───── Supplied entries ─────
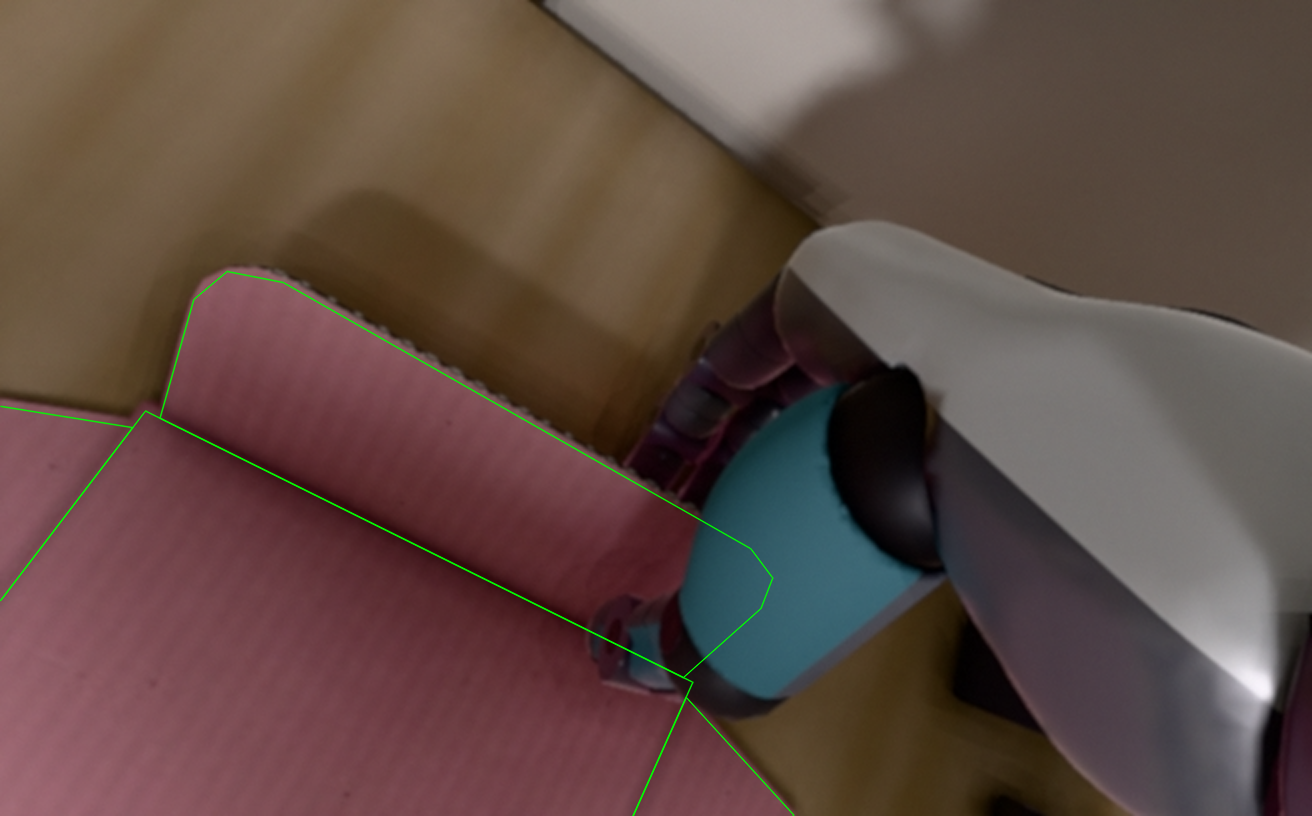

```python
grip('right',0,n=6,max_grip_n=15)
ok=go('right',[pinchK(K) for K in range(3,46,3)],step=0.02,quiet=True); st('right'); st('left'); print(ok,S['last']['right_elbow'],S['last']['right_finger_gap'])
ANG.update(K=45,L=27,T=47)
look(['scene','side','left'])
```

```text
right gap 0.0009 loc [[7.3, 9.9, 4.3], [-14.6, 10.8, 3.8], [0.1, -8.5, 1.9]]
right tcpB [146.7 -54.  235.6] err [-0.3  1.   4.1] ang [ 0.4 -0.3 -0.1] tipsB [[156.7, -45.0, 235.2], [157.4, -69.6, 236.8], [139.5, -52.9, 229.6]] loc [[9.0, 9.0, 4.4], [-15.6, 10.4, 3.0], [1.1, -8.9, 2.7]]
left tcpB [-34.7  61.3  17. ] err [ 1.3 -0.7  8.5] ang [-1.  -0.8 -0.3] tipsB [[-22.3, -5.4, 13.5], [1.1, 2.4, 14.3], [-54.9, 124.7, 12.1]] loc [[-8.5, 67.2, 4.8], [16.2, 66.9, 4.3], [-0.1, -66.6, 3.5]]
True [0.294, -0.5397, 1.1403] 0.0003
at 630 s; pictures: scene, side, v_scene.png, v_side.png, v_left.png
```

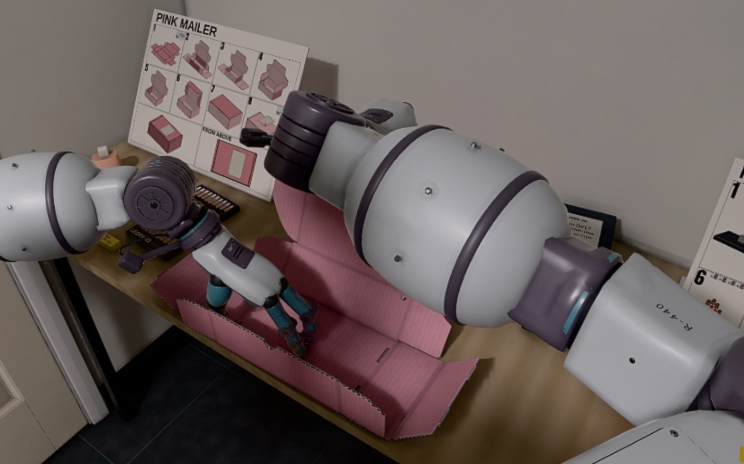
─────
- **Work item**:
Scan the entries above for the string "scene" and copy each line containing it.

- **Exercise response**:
look(['scene','side','left'])
at 630 s; pictures: scene, side, v_scene.png, v_side.png, v_left.png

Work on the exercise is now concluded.